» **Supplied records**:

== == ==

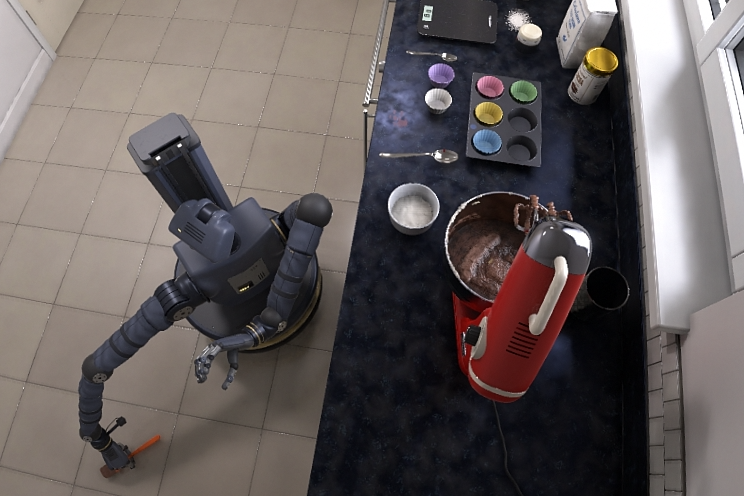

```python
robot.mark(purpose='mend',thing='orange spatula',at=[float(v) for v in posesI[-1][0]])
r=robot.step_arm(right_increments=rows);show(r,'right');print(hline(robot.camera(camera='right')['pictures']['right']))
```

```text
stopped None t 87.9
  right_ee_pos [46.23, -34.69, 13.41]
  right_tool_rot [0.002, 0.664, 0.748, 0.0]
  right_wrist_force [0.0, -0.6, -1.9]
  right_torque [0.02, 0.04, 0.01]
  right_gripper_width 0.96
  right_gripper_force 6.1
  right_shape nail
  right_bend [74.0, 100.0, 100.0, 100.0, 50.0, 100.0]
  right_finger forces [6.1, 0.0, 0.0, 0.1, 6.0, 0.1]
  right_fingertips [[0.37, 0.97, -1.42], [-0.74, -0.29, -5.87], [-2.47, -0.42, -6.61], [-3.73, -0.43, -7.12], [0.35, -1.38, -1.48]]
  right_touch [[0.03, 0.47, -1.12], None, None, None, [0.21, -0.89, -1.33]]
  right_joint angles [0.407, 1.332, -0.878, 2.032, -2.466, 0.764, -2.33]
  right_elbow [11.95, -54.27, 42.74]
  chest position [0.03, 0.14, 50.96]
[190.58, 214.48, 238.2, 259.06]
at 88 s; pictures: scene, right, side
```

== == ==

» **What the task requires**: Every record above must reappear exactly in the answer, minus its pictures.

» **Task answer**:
```python
robot.mark(purpose='mend',thing='orange spatula',at=[float(v) for v in posesI[-1][0]])
r=robot.step_arm(right_increments=rows);show(r,'right');print(hline(robot.camera(camera='right')['pictures']['right']))
```

```text
stopped None t 87.9
  right_ee_pos [46.23, -34.69, 13.41]
  right_tool_rot [0.002, 0.664, 0.748, 0.0]
  right_wrist_force [0.0, -0.6, -1.9]
  right_torque [0.02, 0.04, 0.01]
  right_gripper_width 0.96
  right_gripper_force 6.1
  right_shape nail
  right_bend [74.0, 100.0, 100.0, 100.0, 50.0, 100.0]
  right_finger forces [6.1, 0.0, 0.0, 0.1, 6.0, 0.1]
  right_fingertips [[0.37, 0.97, -1.42], [-0.74, -0.29, -5.87], [-2.47, -0.42, -6.61], [-3.73, -0.43, -7.12], [0.35, -1.38, -1.48]]
  right_touch [[0.03, 0.47, -1.12], None, None, None, [0.21, -0.89, -1.33]]
  right_joint angles [0.407, 1.332, -0.878, 2.032, -2.466, 0.764, -2.33]
  right_elbow [11.95, -54.27, 42.74]
  chest position [0.03, 0.14, 50.96]
[190.58, 214.48, 238.2, 259.06]
at 88 s; pictures: scene, right, side
```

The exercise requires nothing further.